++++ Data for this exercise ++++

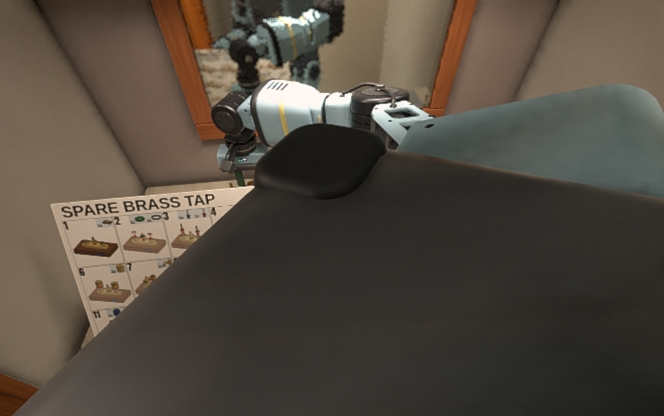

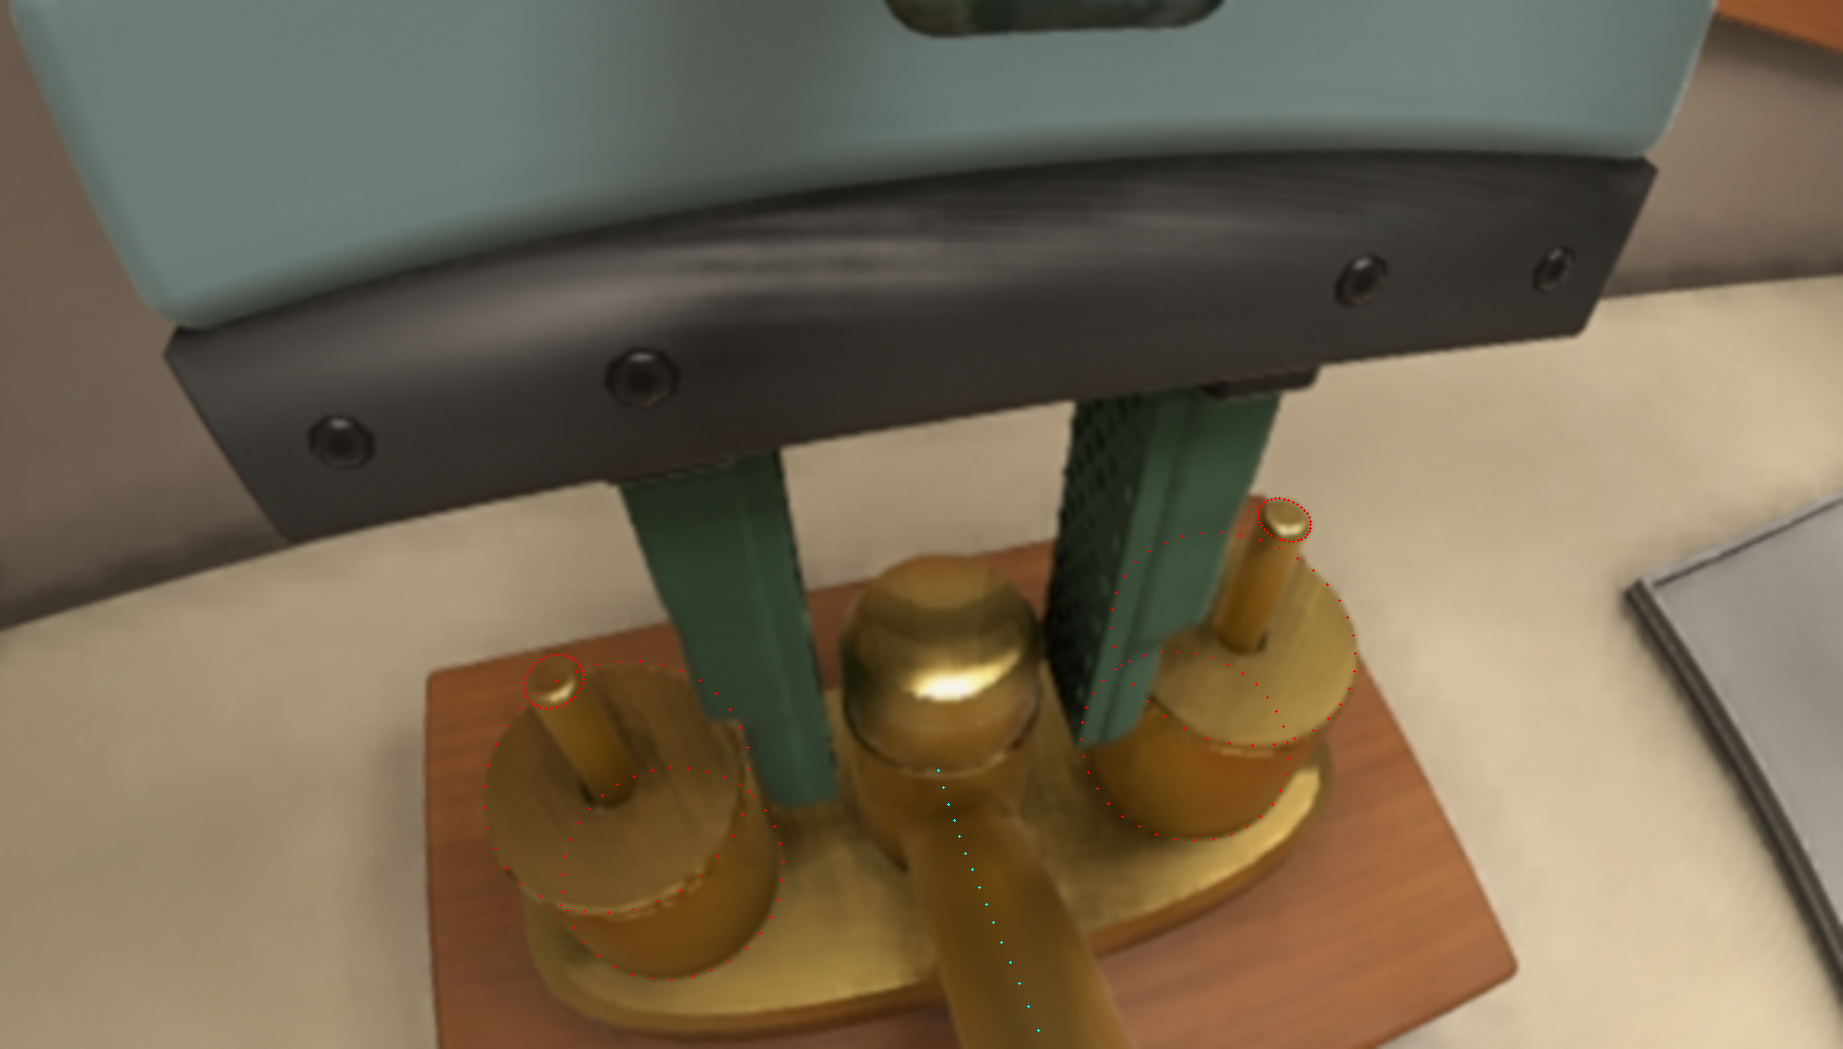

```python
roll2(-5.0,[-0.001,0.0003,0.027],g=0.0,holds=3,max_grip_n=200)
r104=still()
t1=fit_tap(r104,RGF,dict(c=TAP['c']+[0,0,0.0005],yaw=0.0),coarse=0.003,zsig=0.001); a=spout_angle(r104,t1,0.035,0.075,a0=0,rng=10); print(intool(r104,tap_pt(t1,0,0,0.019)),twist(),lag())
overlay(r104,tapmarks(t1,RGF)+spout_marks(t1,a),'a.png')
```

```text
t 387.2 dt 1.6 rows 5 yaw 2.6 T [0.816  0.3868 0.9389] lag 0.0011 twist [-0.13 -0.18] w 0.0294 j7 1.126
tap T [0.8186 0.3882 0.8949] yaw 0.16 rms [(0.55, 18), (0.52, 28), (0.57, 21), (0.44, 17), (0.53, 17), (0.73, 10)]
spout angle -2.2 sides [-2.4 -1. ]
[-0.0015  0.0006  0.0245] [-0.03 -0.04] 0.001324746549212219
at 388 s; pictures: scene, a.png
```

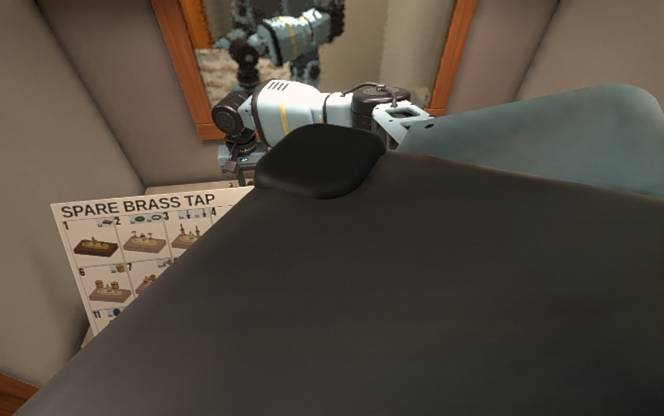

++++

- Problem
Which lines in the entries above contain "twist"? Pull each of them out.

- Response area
t1=fit_tap(r104,RGF,dict(c=TAP['c']+[0,0,0.0005],yaw=0.0),coarse=0.003,zsig=0.001); a=spout_angle(r104,t1,0.035,0.075,a0=0,rng=10); print(intool(r104,tap_pt(t1,0,0,0.019)),twist(),lag())
t 387.2 dt 1.6 rows 5 yaw 2.6 T [0.816  0.3868 0.9389] lag 0.0011 twist [-0.13 -0.18] w 0.0294 j7 1.126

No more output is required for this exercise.